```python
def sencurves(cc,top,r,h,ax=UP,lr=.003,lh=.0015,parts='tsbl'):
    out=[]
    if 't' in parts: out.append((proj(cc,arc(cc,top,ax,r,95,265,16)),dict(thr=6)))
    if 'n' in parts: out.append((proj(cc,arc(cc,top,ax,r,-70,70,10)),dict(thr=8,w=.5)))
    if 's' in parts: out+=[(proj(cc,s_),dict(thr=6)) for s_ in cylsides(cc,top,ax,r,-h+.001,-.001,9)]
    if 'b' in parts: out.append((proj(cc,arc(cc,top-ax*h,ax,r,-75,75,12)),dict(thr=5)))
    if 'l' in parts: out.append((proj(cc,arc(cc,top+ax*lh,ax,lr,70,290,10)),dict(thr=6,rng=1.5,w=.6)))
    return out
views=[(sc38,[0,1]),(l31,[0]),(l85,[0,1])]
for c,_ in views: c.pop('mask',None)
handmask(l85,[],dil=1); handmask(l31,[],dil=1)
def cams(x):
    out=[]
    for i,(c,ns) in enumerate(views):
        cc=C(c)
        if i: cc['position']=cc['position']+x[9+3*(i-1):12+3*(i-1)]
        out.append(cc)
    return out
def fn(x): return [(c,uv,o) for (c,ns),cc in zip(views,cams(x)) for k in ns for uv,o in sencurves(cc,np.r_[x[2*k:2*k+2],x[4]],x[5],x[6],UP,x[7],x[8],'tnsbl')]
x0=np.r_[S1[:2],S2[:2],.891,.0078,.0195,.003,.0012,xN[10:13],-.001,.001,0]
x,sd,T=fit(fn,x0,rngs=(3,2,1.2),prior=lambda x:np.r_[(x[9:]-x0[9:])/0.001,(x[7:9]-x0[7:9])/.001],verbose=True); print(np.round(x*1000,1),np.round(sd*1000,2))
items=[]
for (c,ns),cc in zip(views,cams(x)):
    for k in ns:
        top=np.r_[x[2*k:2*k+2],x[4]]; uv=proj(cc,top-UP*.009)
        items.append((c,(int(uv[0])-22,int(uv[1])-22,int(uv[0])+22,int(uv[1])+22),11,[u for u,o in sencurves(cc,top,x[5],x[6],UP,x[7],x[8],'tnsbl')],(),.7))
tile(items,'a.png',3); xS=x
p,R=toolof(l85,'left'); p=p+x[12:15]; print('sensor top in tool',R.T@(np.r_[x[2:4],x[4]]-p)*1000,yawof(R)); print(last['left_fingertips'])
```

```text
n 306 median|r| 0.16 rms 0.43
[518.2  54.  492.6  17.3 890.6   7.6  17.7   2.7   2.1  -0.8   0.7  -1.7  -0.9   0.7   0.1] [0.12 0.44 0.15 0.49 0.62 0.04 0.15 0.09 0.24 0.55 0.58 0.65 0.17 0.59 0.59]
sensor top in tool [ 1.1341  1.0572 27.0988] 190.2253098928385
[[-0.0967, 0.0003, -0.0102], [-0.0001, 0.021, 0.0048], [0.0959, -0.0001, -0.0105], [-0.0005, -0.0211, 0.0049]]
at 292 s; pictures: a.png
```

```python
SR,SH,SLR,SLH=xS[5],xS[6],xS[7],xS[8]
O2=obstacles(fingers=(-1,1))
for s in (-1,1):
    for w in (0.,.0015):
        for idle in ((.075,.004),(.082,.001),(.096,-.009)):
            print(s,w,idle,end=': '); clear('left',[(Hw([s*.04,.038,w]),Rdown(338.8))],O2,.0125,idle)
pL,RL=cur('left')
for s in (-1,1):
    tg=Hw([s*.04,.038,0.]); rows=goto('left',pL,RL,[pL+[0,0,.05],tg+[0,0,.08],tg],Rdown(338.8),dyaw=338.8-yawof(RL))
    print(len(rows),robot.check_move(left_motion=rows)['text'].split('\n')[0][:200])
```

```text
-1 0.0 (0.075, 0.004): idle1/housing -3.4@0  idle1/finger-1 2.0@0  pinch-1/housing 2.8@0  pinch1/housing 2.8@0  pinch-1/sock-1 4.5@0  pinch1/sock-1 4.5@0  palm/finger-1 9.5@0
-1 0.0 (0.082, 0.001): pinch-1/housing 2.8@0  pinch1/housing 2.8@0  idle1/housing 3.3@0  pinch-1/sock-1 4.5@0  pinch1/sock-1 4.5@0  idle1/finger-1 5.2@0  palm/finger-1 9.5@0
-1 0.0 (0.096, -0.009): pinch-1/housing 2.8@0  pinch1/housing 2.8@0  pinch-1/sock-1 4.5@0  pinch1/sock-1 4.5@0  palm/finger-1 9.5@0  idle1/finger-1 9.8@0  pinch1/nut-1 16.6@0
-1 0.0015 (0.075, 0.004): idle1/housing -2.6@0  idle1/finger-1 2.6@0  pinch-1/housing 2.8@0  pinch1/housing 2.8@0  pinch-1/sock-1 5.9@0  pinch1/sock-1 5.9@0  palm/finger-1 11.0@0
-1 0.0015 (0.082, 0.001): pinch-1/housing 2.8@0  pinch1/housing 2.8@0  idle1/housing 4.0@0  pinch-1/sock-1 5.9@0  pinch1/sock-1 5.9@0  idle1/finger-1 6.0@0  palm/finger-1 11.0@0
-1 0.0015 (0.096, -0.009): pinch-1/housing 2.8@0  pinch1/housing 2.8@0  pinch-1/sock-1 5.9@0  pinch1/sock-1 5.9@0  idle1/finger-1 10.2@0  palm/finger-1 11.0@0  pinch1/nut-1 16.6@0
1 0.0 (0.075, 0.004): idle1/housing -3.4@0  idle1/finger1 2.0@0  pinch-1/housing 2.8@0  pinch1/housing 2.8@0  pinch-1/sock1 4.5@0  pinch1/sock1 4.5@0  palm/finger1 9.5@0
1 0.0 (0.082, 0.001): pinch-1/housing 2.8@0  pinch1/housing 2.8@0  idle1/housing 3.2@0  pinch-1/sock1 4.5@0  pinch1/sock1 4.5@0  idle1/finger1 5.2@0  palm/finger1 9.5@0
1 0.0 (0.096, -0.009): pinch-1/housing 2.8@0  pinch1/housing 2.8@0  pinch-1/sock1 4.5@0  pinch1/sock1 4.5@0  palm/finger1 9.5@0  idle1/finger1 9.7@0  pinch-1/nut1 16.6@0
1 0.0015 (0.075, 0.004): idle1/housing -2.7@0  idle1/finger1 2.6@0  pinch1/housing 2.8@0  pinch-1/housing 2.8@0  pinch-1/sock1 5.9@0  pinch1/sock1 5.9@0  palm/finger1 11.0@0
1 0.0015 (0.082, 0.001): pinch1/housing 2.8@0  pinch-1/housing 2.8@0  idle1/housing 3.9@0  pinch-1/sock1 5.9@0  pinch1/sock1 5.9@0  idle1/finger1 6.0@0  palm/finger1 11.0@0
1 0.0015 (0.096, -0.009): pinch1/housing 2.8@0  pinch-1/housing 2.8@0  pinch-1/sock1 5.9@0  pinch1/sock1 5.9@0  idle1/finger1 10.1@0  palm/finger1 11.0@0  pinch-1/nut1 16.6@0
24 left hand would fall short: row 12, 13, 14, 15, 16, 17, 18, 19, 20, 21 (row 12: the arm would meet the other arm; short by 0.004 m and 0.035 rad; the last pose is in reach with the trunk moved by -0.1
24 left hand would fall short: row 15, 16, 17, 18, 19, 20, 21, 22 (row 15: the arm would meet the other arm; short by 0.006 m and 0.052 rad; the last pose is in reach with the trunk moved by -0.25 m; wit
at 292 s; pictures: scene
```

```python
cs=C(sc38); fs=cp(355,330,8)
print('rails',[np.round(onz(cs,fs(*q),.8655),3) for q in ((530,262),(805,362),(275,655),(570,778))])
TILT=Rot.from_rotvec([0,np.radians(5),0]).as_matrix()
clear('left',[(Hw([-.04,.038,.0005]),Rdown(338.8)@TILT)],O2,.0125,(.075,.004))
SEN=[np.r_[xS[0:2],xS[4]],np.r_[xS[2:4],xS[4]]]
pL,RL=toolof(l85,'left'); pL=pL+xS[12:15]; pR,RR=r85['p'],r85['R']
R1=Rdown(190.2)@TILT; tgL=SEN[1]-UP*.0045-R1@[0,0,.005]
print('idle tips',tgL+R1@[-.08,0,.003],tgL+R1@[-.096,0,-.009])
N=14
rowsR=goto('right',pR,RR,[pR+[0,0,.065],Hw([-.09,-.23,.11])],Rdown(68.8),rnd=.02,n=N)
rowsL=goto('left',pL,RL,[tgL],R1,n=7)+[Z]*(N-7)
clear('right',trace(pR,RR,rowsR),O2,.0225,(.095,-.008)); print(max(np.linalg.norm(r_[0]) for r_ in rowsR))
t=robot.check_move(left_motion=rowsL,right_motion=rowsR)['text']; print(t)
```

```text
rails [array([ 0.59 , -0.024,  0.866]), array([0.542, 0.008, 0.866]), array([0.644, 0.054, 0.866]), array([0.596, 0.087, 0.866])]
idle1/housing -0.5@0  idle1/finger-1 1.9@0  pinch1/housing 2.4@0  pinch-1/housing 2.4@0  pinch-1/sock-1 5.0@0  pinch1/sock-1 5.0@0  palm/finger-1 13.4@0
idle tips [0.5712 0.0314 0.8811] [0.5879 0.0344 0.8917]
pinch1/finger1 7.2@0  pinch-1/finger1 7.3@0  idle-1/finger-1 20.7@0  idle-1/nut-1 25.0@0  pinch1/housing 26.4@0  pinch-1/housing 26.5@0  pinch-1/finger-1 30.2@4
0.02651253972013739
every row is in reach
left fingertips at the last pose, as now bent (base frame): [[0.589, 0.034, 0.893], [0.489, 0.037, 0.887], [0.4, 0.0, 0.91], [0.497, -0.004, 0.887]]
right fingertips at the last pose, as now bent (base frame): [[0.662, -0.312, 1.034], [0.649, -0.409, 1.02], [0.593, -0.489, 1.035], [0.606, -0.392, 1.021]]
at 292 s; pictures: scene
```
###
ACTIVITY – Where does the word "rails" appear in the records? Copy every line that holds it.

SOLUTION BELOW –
print('rails',[np.round(onz(cs,fs(*q),.8655),3) for q in ((530,262),(805,362),(275,655),(570,778))])
rails [array([ 0.59 , -0.024,  0.866]), array([0.542, 0.008, 0.866]), array([0.644, 0.054, 0.866]), array([0.596, 0.087, 0.866])]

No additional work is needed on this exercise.